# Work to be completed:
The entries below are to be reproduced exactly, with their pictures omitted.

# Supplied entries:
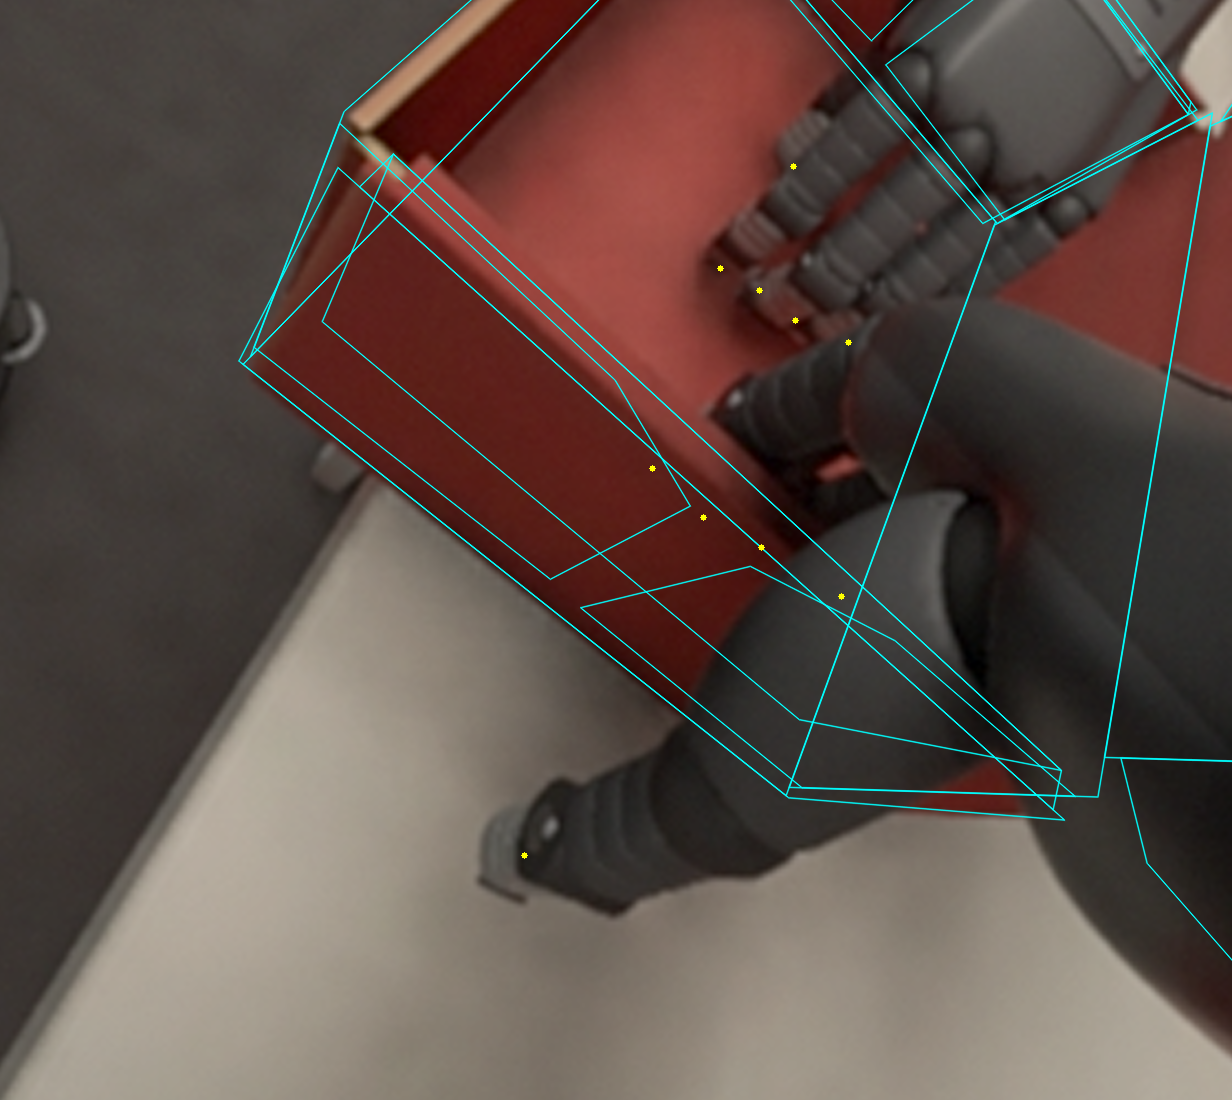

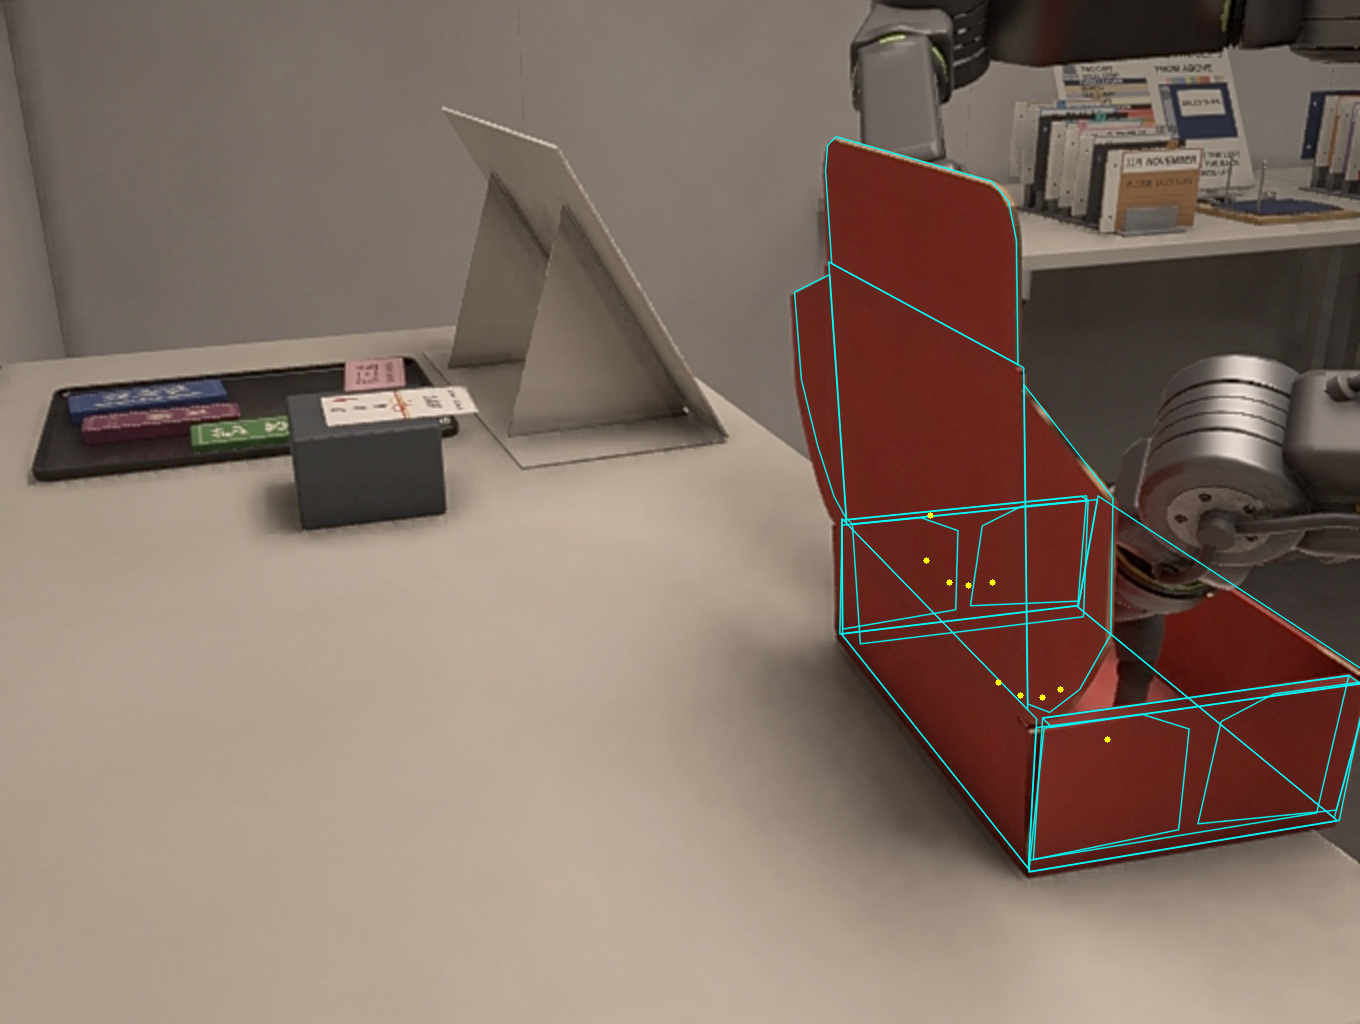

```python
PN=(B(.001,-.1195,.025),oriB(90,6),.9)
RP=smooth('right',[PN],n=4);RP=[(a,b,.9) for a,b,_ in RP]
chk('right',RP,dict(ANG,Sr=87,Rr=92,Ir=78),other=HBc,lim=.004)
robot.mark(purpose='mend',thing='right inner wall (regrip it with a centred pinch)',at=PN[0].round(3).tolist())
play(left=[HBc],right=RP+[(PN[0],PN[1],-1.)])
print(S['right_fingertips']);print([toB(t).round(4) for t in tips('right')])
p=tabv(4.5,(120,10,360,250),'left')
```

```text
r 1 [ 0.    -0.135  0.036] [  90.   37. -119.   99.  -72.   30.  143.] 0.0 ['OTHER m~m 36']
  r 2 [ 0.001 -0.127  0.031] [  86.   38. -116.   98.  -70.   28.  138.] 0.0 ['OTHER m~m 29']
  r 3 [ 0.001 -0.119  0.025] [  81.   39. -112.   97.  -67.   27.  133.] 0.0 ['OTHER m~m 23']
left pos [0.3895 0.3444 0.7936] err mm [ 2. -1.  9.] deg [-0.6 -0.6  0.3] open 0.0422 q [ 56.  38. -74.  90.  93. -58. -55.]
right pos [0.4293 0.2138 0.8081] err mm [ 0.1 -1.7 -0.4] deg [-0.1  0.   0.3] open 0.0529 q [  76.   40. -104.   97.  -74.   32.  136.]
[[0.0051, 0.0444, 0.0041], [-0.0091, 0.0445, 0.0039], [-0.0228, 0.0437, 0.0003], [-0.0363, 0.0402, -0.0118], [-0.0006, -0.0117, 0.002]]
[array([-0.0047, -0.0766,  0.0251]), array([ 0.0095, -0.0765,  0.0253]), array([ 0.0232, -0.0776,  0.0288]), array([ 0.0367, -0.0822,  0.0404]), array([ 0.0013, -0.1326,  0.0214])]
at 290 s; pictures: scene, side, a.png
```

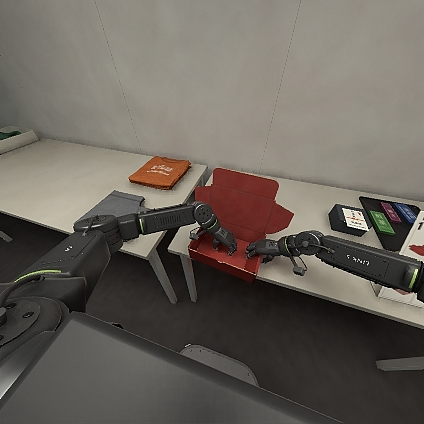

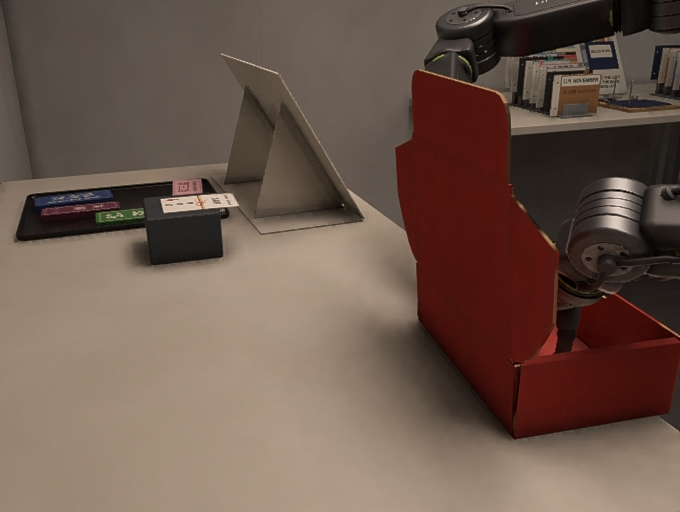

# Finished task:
```python
PN=(B(.001,-.1195,.025),oriB(90,6),.9)
RP=smooth('right',[PN],n=4);RP=[(a,b,.9) for a,b,_ in RP]
chk('right',RP,dict(ANG,Sr=87,Rr=92,Ir=78),other=HBc,lim=.004)
robot.mark(purpose='mend',thing='right inner wall (regrip it with a centred pinch)',at=PN[0].round(3).tolist())
play(left=[HBc],right=RP+[(PN[0],PN[1],-1.)])
print(S['right_fingertips']);print([toB(t).round(4) for t in tips('right')])
p=tabv(4.5,(120,10,360,250),'left')
```

```text
r 1 [ 0.    -0.135  0.036] [  90.   37. -119.   99.  -72.   30.  143.] 0.0 ['OTHER m~m 36']
  r 2 [ 0.001 -0.127  0.031] [  86.   38. -116.   98.  -70.   28.  138.] 0.0 ['OTHER m~m 29']
  r 3 [ 0.001 -0.119  0.025] [  81.   39. -112.   97.  -67.   27.  133.] 0.0 ['OTHER m~m 23']
left pos [0.3895 0.3444 0.7936] err mm [ 2. -1.  9.] deg [-0.6 -0.6  0.3] open 0.0422 q [ 56.  38. -74.  90.  93. -58. -55.]
right pos [0.4293 0.2138 0.8081] err mm [ 0.1 -1.7 -0.4] deg [-0.1  0.   0.3] open 0.0529 q [  76.   40. -104.   97.  -74.   32.  136.]
[[0.0051, 0.0444, 0.0041], [-0.0091, 0.0445, 0.0039], [-0.0228, 0.0437, 0.0003], [-0.0363, 0.0402, -0.0118], [-0.0006, -0.0117, 0.002]]
[array([-0.0047, -0.0766,  0.0251]), array([ 0.0095, -0.0765,  0.0253]), array([ 0.0232, -0.0776,  0.0288]), array([ 0.0367, -0.0822,  0.0404]), array([ 0.0013, -0.1326,  0.0214])]
at 290 s; pictures: scene, side, a.png
```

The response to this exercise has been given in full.